(“At least I’ve still got my modelling career.”)
Remember when Kurt Pellegrino said he would retire if he lost to George Sotiropoulos at UFC 116 and then decided that because he was injured in the bout and came close to finishing G-Sots in the closing minutes, he was taking a do-over on his vow?
Well, it looks like Pellegrino made the same pledge to himself prior to his UFC 128 fight with Gleison Tibau as ‘Batman’ announced today via his personal website that he has opted to not sign a new contract with the UFC following back-to-back losses in the Octagon. Instead, the 16-6 Point Pleasant, NJ lightweight who is 7-5 in the UFC says he will shift his focus to his jiu-jitsu students and on improving his jiu-jitsu, wrestling and boxing skills for if and when he decides to make a return to fighting.
“Over my most recent fights I have come to the realization that at this point I no longer can, nor want to make fighting my first priority. Never in my career have I lost two fights in a row and my last fight’s decision in particular was especially hard for me to swallow to be honest. Even last year when i was on a 4 fight win streak I still was questioning myself. This has made me reconsider what my next step will be competitively. I have spoken at length with Joe Silva about my decision and have decided not to renew my contract with the UFC.
I want to take the time to regroup, refocus, and rethink what it is that I want to do going forward. I want to do things that I enjoy right now and refresh my mind. I want to concentrate on my BJJ game and improve it. I want to work on my boxing game and improve that also. I’d like to compete in some grappling tournaments again like the old days and maybe even try my hand at a pro boxing fight.
I want to have fun training again, bottom line.”
Considering his fight with Tibau was so close that it ended in a split decision, an announcement of this magnitude seems at first glance like it may have been a hastily made decision, but according to Pellegrino he has been contemplating it for the past two-and-a-half months since the bout and a big part of the decision wasn’t necessarily fighting-related.
“My daughter is four years old and I can’t tell you how much of her life I’ve missed dedicating my life to training for fights. I did so willingly and I’ve made a lucrative career with the UFC, but I’m not sure I could ever say any amount of money was worth it. My wife and I just welcomed a baby boy and I can’t bear the thought of missing as much of his ‘firsts’ as I did my daughter’s.”
Although he mentions that there is still the possibility that he may return to fight one day down the road, Pellegrino said that if not he’s ready for the next chapter of his life, which will undoubtedly see him involved in the sport in some capacity.
“It is bitter sweet to possibly end my career on a loss and something I will have to deal with on my own, but overall it has been a rewarding 11 years for me and I want the end to be on my terms and no one else’s. Its hard to make a decision like this, but I feel its best for me to step away for now and time will tell what the future will bring for me. I don’t want to retire, but I need to find myself and find my love for this sport again.

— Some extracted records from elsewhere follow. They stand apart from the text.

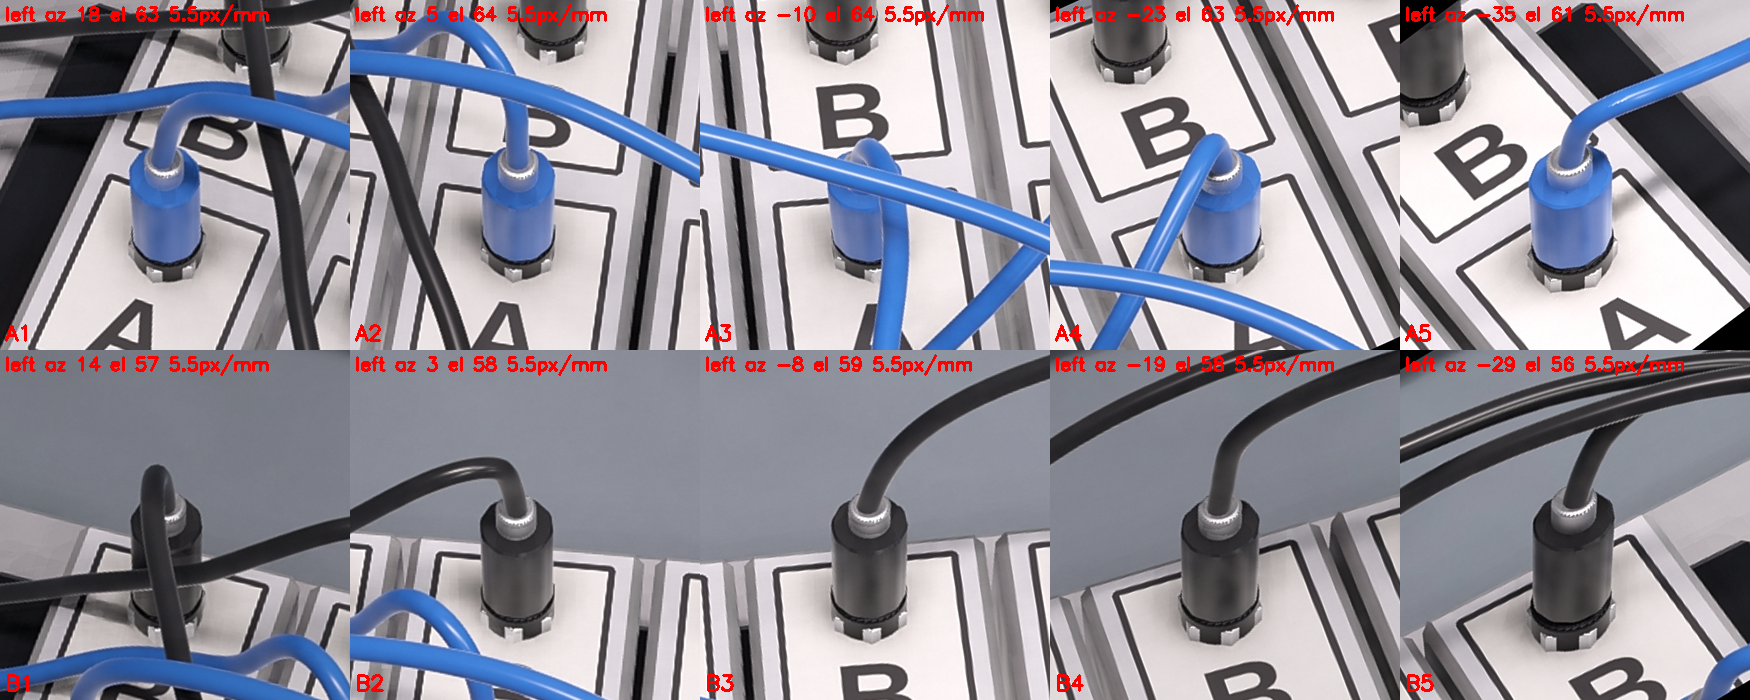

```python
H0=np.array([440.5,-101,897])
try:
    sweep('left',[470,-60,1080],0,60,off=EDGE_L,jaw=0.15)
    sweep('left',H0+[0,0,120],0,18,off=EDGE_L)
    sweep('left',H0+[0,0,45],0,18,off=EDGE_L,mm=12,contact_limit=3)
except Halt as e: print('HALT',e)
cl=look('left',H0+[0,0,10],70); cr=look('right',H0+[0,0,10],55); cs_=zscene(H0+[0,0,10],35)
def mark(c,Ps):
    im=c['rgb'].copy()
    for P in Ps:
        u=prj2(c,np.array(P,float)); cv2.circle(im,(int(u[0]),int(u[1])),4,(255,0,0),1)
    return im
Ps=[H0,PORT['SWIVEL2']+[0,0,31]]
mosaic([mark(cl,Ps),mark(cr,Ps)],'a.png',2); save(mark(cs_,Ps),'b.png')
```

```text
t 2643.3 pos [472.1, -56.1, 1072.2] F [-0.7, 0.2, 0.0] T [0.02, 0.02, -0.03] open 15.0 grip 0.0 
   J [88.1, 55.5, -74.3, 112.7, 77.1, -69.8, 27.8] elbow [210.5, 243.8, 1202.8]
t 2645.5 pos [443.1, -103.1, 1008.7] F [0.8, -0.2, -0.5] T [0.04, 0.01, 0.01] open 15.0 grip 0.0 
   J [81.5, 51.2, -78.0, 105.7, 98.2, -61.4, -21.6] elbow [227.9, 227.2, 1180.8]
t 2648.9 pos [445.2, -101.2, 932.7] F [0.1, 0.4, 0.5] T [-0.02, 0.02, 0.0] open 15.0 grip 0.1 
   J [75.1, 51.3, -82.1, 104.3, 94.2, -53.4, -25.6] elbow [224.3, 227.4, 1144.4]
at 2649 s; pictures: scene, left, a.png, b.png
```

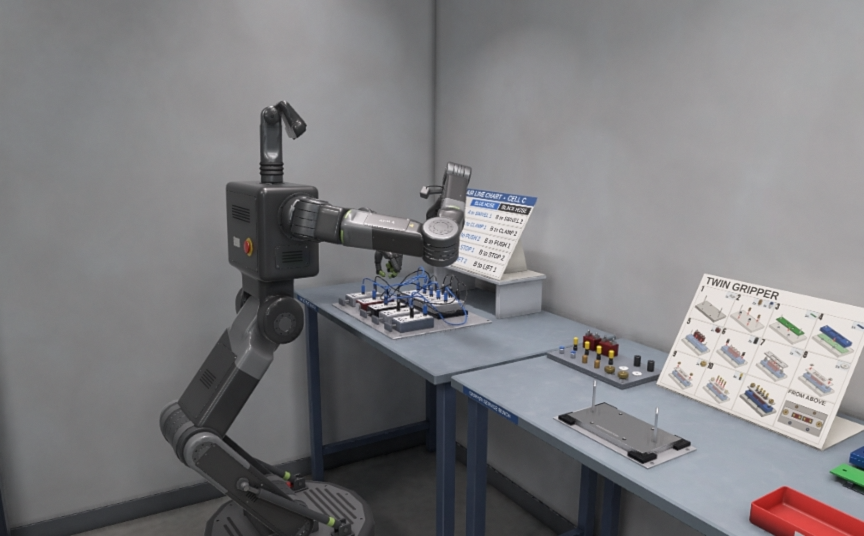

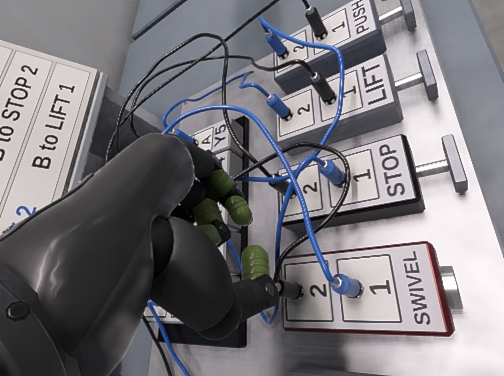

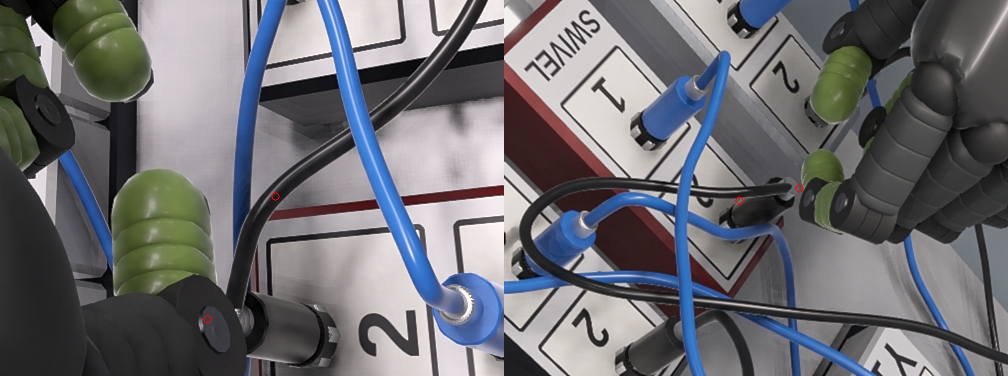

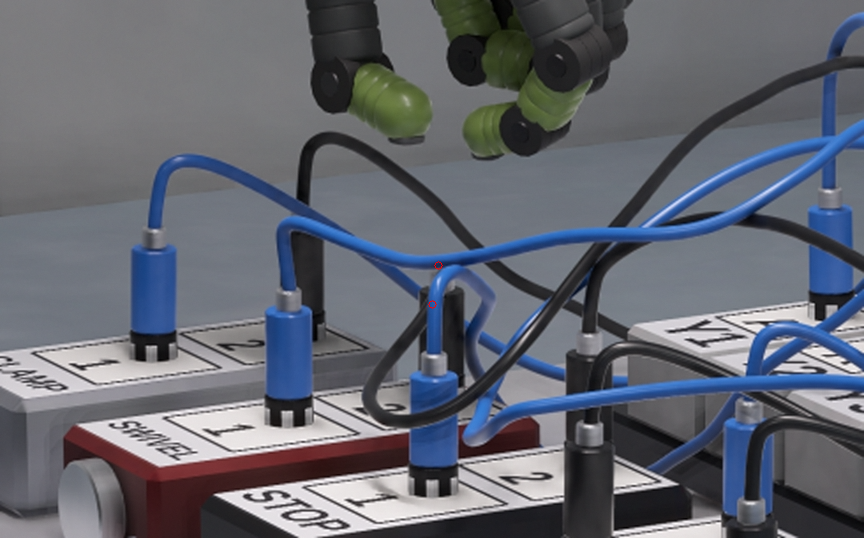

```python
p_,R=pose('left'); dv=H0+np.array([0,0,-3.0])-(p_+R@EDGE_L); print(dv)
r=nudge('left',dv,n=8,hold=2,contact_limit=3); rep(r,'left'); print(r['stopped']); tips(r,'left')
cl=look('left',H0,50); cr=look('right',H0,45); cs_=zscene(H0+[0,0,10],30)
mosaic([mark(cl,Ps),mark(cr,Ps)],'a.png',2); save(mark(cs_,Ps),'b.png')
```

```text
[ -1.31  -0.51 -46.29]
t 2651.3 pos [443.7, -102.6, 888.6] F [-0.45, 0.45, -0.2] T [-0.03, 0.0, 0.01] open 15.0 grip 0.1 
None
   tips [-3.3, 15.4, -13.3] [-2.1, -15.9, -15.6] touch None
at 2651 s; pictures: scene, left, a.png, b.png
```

I am very proud of what I have accomplished over the past eleven years in this sport. I was able to do all the things that I set out to do, which includes achieving a black belt in brazilian jiu jitsu, competing in the world championship Abu Dhabi tournament, and fighting all over the world including Japan and of course in the top MMA organization in the world, the UFC, for five years and 12 fights. Of those twelve fights I was awarded five ‘Fight of the Night’ and ‘Submission of the Night’ honors and for that I am proud.
There are so many people I owe so much to I can’t begin to name them all. Thank you to Dana White, Lorenzo Fertitta, and Joe Silva for the opportunity to fight in the best organization in the world for all these years. Thank you to all my coaches, training partners, my agent, my sponsors, and my students for their support. And thank you to my family, especially my wife for her undying love and encouragement all these years.
Hopefully you will see me in the cage again, but if not thanks to everyone for the memories, its been an awesome ride.”
Does anyone else smell a jackass-like reality show in Kurt’s future?